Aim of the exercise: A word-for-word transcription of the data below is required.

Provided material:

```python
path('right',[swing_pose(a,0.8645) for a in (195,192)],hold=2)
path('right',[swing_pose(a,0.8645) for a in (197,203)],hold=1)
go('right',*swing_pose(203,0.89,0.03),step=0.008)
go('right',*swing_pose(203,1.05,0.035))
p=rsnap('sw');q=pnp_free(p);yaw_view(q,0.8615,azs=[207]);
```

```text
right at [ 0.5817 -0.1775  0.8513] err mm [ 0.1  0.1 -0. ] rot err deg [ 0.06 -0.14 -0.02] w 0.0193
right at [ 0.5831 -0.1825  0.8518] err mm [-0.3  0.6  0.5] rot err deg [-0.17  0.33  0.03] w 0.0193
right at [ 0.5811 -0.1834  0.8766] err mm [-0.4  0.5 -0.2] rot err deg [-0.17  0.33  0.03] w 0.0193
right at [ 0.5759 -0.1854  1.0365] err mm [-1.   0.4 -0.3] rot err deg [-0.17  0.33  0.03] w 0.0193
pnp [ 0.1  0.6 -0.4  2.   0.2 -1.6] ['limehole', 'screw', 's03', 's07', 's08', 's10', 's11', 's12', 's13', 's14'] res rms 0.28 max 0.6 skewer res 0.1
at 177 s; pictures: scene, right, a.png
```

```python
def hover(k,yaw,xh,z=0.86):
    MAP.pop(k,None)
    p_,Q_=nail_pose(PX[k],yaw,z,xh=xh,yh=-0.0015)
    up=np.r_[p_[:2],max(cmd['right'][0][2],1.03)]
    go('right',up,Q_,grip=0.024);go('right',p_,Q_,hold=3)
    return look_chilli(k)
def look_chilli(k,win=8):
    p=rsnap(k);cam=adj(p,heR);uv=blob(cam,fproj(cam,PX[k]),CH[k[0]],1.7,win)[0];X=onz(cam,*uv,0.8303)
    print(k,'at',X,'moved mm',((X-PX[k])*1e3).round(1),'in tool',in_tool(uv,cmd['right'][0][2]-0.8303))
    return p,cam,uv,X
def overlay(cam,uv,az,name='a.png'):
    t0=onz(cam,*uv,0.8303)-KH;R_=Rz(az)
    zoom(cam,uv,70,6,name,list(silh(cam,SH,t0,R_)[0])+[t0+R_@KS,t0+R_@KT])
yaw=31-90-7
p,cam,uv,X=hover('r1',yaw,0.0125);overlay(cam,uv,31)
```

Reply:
```python
path('right',[swing_pose(a,0.8645) for a in (195,192)],hold=2)
path('right',[swing_pose(a,0.8645) for a in (197,203)],hold=1)
go('right',*swing_pose(203,0.89,0.03),step=0.008)
go('right',*swing_pose(203,1.05,0.035))
p=rsnap('sw');q=pnp_free(p);yaw_view(q,0.8615,azs=[207]);
```

```text
right at [ 0.5817 -0.1775  0.8513] err mm [ 0.1  0.1 -0. ] rot err deg [ 0.06 -0.14 -0.02] w 0.0193
right at [ 0.5831 -0.1825  0.8518] err mm [-0.3  0.6  0.5] rot err deg [-0.17  0.33  0.03] w 0.0193
right at [ 0.5811 -0.1834  0.8766] err mm [-0.4  0.5 -0.2] rot err deg [-0.17  0.33  0.03] w 0.0193
right at [ 0.5759 -0.1854  1.0365] err mm [-1.   0.4 -0.3] rot err deg [-0.17  0.33  0.03] w 0.0193
pnp [ 0.1  0.6 -0.4  2.   0.2 -1.6] ['limehole', 'screw', 's03', 's07', 's08', 's10', 's11', 's12', 's13', 's14'] res rms 0.28 max 0.6 skewer res 0.1
at 177 s; pictures: scene, right, a.png
```

```python
def hover(k,yaw,xh,z=0.86):
    MAP.pop(k,None)
    p_,Q_=nail_pose(PX[k],yaw,z,xh=xh,yh=-0.0015)
    up=np.r_[p_[:2],max(cmd['right'][0][2],1.03)]
    go('right',up,Q_,grip=0.024);go('right',p_,Q_,hold=3)
    return look_chilli(k)
def look_chilli(k,win=8):
    p=rsnap(k);cam=adj(p,heR);uv=blob(cam,fproj(cam,PX[k]),CH[k[0]],1.7,win)[0];X=onz(cam,*uv,0.8303)
    print(k,'at',X,'moved mm',((X-PX[k])*1e3).round(1),'in tool',in_tool(uv,cmd['right'][0][2]-0.8303))
    return p,cam,uv,X
def overlay(cam,uv,az,name='a.png'):
    t0=onz(cam,*uv,0.8303)-KH;R_=Rz(az)
    zoom(cam,uv,70,6,name,list(silh(cam,SH,t0,R_)[0])+[t0+R_@KS,t0+R_@KT])
yaw=31-90-7
p,cam,uv,X=hover('r1',yaw,0.0125);overlay(cam,uv,31)
```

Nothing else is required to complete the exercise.